The complexity of Alzheimer's disease, which affects many types of cells in the brain including its blood vessels, has proven difficult to recreate in the lab. With a new $5.6 million, five-year grant from the National Institutes of Health, MIT neuroscientists at The Picower Institute for Learning and Memory will develop a multicellular integrated "brain-on-a-chip" to model the disease's complexity with novel technologies, providing a powerful testbed for personalized disease and treatment research.
The lab of Picower Professor Li-Huei Tsai will develop their miBrain-chip platform starting from a crucial component that Alzheimer's models typically omit: blood vessels that faithfully replicate the function of the blood-brain barrier (BBB), which stringently filters the material that enters or leaves the brain through the circulatory system. In work leading up to the new grant, Tsai lab postdoc Joel Blanchard successfully engineered and validated such an in vitro BBB from patient-derived stem cells. Moreover, he made versions with the Alzheimer's risk gene variant APOE4, showing that it recapitulates the same vascular problems, like cerebral amyloid angiopathy, seen in Alzheimer's patients.
"We are going to start off with the BBB, which is rather novel," Tsai said. "We will build on top of that, adding other cell types in the system. There are a lot of questions we can ask with this system that we could not with others. We can use this model to reconstitute certain pathology that's well known to be present in the Alzheimer's brain."
In collaboration with the lab of Robert Langer, David H. Koch Institute Professor in the Departments of Chemical Engineering and Biological Engineering and the Koch Institute at MIT, Tsai and Blanchard will integrate the BBB into a chip system including the crucial cell types of neurons, microglia immune cells, and oligodendrocytes, which maintain the efficiency of neural circuits through a process called myelination. The brain's immune response and myelination both appear to be compromised by Alzheimer's disease.

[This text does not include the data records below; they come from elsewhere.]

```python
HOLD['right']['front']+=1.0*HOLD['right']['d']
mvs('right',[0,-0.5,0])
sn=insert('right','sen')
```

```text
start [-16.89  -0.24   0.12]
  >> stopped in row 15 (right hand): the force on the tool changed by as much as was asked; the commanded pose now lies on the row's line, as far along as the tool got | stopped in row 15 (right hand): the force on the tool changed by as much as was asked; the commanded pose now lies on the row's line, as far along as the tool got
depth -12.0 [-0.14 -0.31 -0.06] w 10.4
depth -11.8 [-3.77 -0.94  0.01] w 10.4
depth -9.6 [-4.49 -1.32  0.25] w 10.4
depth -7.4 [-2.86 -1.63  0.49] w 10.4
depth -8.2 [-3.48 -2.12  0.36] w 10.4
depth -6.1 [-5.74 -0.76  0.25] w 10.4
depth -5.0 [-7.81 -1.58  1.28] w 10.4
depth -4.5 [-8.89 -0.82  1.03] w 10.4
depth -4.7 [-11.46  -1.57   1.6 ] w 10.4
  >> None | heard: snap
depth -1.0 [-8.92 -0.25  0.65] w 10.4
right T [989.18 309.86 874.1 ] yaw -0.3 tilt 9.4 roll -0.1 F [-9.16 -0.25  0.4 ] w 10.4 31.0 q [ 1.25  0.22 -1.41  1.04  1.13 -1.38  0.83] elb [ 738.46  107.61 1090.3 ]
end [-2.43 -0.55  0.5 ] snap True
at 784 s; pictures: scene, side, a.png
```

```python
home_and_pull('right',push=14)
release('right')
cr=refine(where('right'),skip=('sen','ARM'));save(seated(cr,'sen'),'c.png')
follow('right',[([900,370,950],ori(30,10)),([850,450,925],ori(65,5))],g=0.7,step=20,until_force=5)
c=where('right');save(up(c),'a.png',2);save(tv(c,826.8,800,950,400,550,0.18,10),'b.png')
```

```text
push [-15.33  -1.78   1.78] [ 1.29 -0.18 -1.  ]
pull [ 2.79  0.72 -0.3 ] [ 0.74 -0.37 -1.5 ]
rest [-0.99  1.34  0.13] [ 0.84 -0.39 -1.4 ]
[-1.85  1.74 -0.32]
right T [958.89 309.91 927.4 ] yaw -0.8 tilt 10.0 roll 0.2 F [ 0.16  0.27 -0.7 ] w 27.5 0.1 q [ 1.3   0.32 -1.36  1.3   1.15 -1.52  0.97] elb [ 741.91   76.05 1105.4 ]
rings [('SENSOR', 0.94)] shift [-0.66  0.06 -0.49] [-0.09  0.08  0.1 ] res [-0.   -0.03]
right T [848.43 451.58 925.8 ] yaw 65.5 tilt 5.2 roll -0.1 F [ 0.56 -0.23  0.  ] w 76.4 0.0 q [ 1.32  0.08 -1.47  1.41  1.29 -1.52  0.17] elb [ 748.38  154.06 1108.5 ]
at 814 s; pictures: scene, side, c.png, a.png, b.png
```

"This new model includes most of the cell types of the human brain so it will provide insight into how they interact and how those interactions change during the progression of the disease," Blanchard said. "We can make all the cells from any individual and then modify their genes or test potential therapeutics. It could be akin to an in vitro clinical trial."
In the first two years of the grant, the team will develop and validate the chip platform's ability to replicate both healthy and diseased states. If that's successful, they will then begin to use it for a variety of experiments.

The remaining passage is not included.